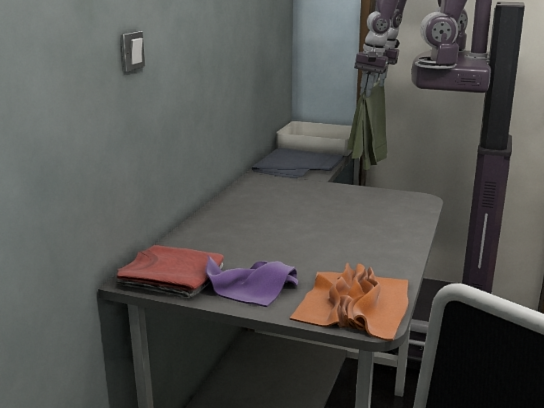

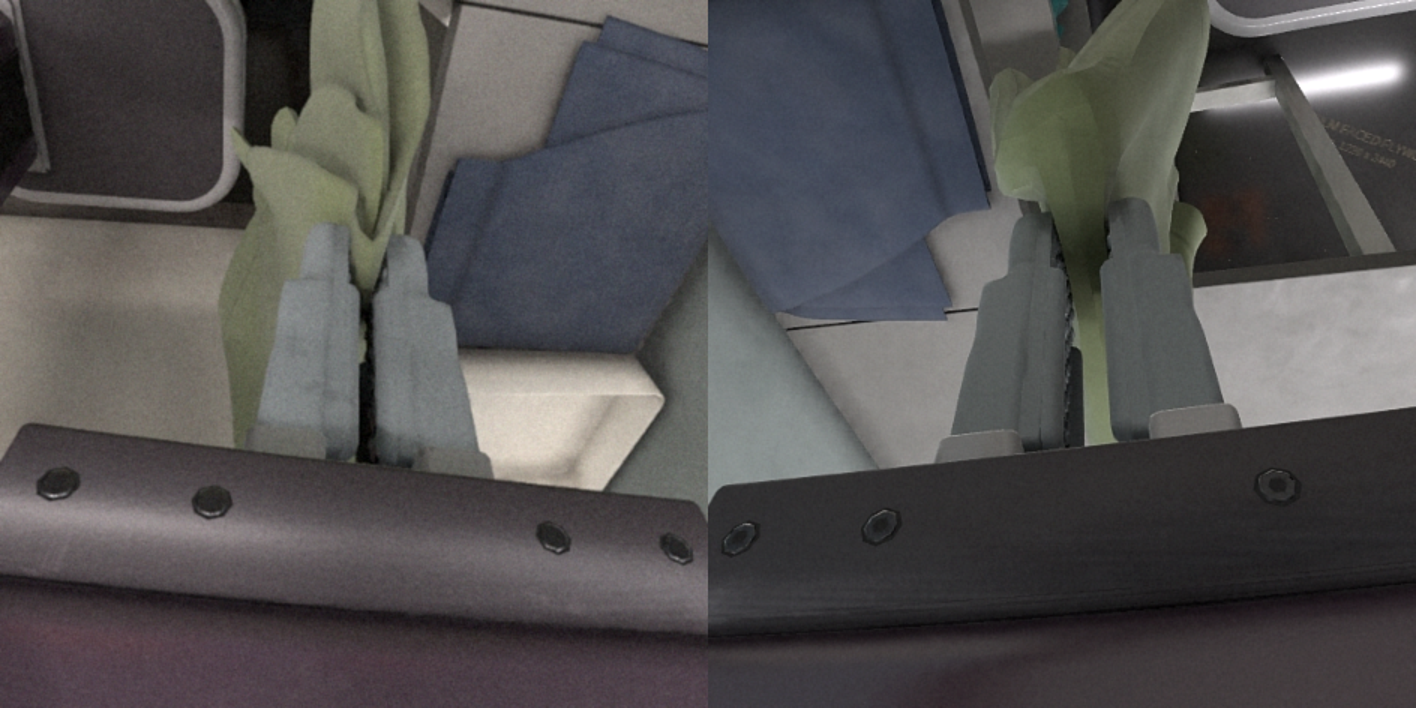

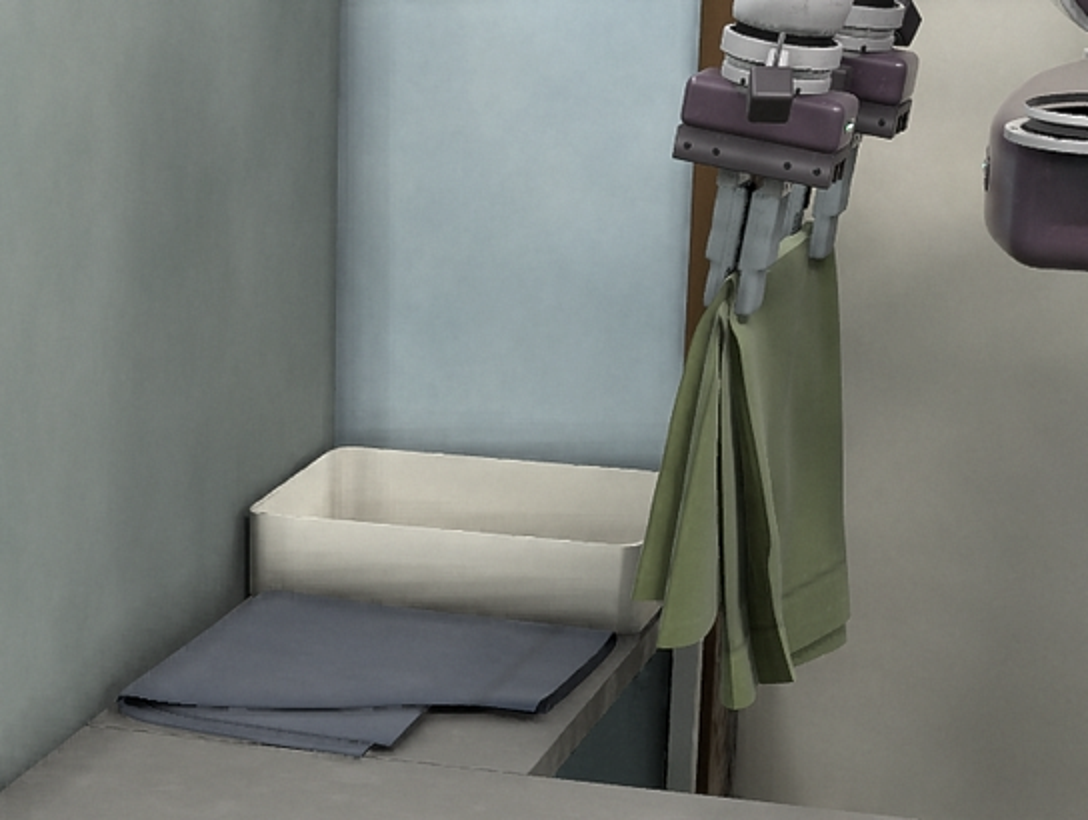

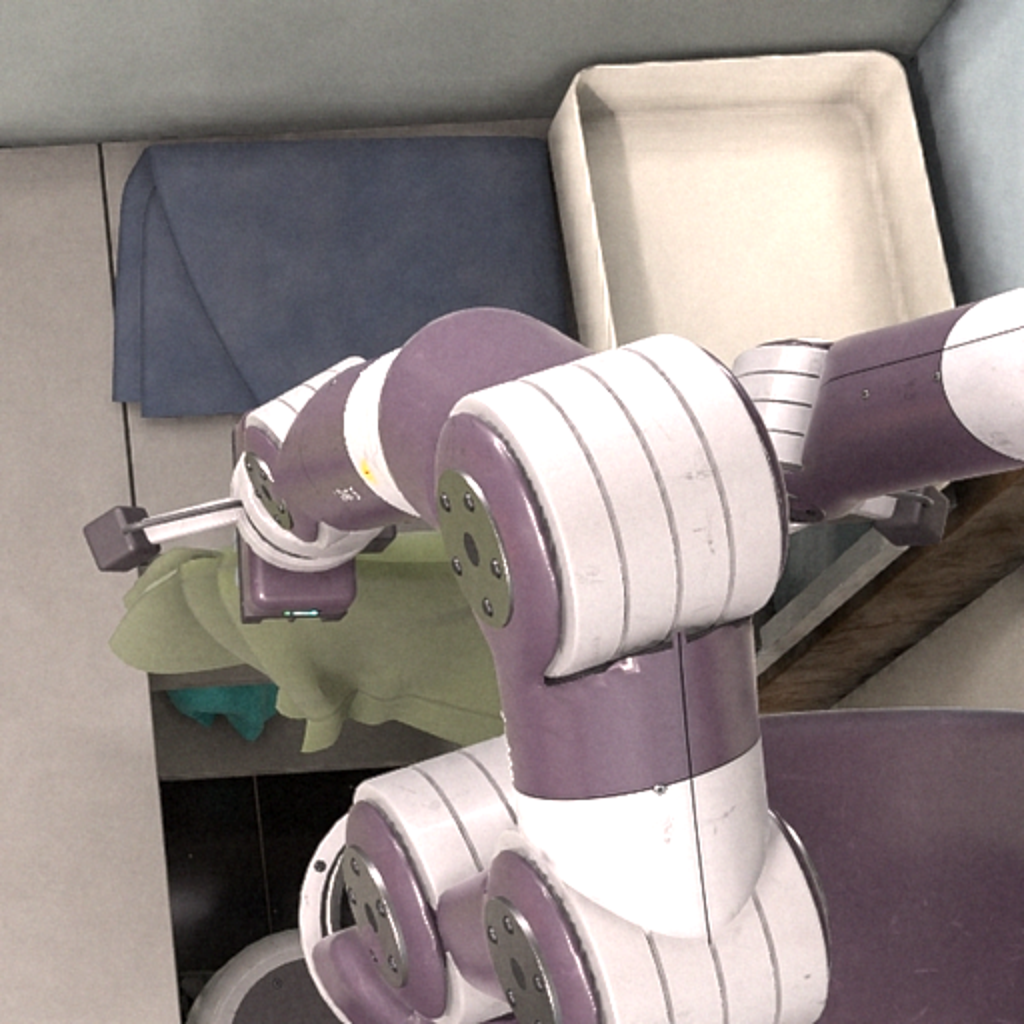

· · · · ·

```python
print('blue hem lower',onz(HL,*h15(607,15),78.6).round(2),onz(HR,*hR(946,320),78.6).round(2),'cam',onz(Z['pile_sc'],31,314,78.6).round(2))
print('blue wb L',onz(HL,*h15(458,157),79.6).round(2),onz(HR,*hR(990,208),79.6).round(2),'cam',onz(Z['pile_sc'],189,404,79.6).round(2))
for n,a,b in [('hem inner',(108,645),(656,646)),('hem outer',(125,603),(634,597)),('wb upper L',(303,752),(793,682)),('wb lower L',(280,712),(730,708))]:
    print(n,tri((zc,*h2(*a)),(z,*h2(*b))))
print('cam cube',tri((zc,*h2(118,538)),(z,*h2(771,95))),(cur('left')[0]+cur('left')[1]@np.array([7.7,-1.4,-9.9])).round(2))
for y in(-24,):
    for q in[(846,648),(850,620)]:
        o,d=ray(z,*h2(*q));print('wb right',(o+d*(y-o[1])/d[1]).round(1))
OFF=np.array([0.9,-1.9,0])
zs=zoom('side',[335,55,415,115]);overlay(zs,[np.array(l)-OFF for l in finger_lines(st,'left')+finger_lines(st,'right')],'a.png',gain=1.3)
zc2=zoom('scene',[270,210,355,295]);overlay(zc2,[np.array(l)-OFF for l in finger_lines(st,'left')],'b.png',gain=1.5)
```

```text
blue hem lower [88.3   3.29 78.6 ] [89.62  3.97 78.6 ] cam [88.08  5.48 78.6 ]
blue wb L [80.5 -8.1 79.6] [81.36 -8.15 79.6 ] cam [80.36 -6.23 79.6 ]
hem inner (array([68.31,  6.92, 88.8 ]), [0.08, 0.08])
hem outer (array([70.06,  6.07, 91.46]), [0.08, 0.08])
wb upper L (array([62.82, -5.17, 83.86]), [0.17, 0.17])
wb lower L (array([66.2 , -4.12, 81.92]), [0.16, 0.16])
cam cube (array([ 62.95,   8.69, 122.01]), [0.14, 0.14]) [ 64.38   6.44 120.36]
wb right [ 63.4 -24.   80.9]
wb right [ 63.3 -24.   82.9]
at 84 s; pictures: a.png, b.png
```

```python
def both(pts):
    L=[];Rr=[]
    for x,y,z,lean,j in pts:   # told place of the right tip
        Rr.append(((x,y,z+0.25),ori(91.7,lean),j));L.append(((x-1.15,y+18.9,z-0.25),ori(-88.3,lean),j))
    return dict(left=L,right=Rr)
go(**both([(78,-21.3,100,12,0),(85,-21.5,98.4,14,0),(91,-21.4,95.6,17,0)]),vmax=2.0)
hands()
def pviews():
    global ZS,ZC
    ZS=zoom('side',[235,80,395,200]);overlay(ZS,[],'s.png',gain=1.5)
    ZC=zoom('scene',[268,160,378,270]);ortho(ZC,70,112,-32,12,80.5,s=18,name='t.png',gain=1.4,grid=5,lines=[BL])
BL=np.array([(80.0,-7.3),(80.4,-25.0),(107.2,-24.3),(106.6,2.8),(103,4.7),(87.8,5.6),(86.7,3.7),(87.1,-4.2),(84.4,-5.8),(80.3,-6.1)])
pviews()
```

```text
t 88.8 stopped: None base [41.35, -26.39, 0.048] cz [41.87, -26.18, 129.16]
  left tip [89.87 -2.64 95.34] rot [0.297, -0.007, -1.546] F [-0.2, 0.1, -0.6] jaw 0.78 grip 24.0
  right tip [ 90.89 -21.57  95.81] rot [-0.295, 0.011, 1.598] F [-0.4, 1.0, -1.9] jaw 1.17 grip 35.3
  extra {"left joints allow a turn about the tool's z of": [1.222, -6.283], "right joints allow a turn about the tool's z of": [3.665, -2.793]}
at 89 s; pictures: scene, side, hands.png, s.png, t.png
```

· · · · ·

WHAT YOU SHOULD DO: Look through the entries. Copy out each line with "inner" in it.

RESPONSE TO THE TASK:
for n,a,b in [('hem inner',(108,645),(656,646)),('hem outer',(125,603),(634,597)),('wb upper L',(303,752),(793,682)),('wb lower L',(280,712),(730,708))]:
hem inner (array([68.31,  6.92, 88.8 ]), [0.08, 0.08])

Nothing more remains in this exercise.